In this case the child support terminates upon the courts finding that the conditions prescribed in this subdivision exist. However, if the court finds that the conditions set forth in clauses (A) through (C) are met but that the child is only partially supporting or is capable of only partially supporting himself or herself, the court may order that support be modified instead of terminated.
Ind. Code § 31-16-6-6(a)(3) (emphases added).
[12] Mother asserts in her brief that subsection (a)(3) permitted the trial court to modify Fathers child support obligation because J.T.: (1) “IS at least eighteen (18) years of age”; (2) “IS attending a post-secondary educational institution”; and (3) “is NOT capable of supporting himself through employment due to attending school full time.” Appellees Br. at 9–10. Mother misapprehends the statute.
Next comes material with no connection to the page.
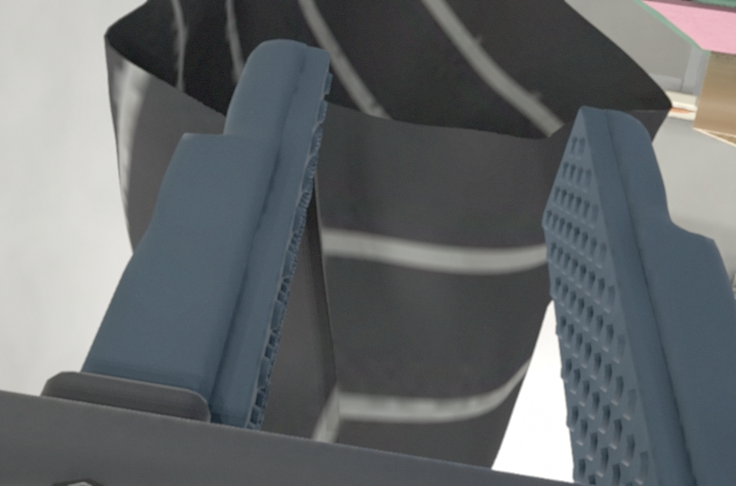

[13] Simply said, Mothers argument to continue child support, and the trial courts order reducing rather than terminating child support, ignore the first sentence of Indiana Code section 31-16-6-6(a). Subsection (a)(3) is applicable only for determining whether a child should be deemed emancipated or partially emancipated prior to turning age nineteen. Under Indiana Code section 31-16-6-6(a), Fathers child support (and not his duty to support his J.T.’s secondary education expenses) ended on the childs nineteenth birthday, September 12, 2020. Accordingly, we do not disturb the portion of the trial courts order requiring Father to support J.T.’s educational needs.
Conclusion
[14] For all of these reasons, we affirm the trial courts determination as to post-secondary educational expenses. However, we reverse the courts denial of Fathers petition to terminate child support and remand with instructions for the trial court to enter an order terminating Fathers child support effective September 12, 2020, and recalculating any arrearage.
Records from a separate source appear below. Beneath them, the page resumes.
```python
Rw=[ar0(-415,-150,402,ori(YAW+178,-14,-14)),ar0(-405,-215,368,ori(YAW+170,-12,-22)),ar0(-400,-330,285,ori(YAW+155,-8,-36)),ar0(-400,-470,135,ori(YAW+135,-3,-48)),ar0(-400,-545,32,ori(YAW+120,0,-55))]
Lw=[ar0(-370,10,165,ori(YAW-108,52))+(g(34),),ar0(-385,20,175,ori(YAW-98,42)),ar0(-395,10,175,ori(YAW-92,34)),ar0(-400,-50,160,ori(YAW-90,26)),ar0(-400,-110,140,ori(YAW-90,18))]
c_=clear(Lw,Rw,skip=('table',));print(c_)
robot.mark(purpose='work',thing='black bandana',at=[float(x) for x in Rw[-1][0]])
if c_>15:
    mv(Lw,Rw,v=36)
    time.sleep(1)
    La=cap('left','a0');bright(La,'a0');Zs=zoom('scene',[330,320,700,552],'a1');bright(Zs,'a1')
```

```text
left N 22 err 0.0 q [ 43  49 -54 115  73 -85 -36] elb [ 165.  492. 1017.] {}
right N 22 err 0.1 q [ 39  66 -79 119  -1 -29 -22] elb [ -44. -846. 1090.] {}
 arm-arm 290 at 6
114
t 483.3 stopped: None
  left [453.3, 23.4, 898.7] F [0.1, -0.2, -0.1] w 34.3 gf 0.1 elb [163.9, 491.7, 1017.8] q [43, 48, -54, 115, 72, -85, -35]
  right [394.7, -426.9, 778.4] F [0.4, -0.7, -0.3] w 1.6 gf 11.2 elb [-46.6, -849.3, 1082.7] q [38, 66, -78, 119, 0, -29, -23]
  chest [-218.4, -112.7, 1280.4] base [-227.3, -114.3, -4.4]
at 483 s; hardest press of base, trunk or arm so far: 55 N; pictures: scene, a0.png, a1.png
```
[15] Affirmed in part, reversed in part, and remanded with instructions.
FOOTNOTES
1
. The courts order references “I.C. 21-16-6-6,” which does not exist in the Indiana Code. We assume that this is a scriveners error and that the court meant to reference Indiana Code section 31-16-6-6.
2
. The arrearage appears to be based on child support amounts purportedly owed between August 26, 2020, and December 8, 2020. We note for emphasis that J.T. turned nineteen years old on September 12, 2020. We also note Mothers contention that Father “stopped making child support payments as of October 15, 2020, per his testimony.” Appellees Br. at 8.
Mathias, Judge.
Tavitas, J., and Weissmann, J., concur.